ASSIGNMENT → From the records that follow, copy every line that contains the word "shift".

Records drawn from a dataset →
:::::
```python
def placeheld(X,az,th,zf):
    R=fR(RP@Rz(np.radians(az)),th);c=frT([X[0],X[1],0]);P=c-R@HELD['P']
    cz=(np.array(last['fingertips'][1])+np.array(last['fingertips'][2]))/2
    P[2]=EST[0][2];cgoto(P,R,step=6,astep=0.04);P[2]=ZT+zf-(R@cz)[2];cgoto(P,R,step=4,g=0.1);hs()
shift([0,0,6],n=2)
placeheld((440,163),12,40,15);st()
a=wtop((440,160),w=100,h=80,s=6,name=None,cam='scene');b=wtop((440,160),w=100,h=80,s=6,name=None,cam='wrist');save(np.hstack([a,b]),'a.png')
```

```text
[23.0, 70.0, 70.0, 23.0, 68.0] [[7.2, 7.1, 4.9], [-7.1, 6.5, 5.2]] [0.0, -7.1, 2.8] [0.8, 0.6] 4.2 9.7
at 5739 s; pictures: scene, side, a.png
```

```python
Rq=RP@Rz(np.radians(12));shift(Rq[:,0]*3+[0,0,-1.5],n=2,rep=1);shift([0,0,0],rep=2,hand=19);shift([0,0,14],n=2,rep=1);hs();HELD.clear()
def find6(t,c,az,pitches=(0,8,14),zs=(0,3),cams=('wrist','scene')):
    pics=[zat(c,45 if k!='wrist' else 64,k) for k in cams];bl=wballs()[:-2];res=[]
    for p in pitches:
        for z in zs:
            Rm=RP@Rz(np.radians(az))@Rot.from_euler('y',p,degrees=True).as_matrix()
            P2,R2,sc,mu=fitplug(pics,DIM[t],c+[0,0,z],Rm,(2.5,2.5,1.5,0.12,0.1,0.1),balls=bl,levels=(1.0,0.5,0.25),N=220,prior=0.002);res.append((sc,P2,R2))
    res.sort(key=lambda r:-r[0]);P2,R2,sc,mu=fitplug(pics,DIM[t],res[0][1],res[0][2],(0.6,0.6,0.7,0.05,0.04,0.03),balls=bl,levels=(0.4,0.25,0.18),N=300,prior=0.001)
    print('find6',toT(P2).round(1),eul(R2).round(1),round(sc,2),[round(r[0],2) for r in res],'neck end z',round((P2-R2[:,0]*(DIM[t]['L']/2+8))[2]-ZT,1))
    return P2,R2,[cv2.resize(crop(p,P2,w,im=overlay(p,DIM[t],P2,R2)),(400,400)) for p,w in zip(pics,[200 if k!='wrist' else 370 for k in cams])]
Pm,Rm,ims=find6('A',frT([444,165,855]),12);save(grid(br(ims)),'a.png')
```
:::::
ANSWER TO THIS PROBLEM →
shift([0,0,6],n=2)
Rq=RP@Rz(np.radians(12));shift(Rq[:,0]*3+[0,0,-1.5],n=2,rep=1);shift([0,0,0],rep=2,hand=19);shift([0,0,14],n=2,rep=1);hs();HELD.clear()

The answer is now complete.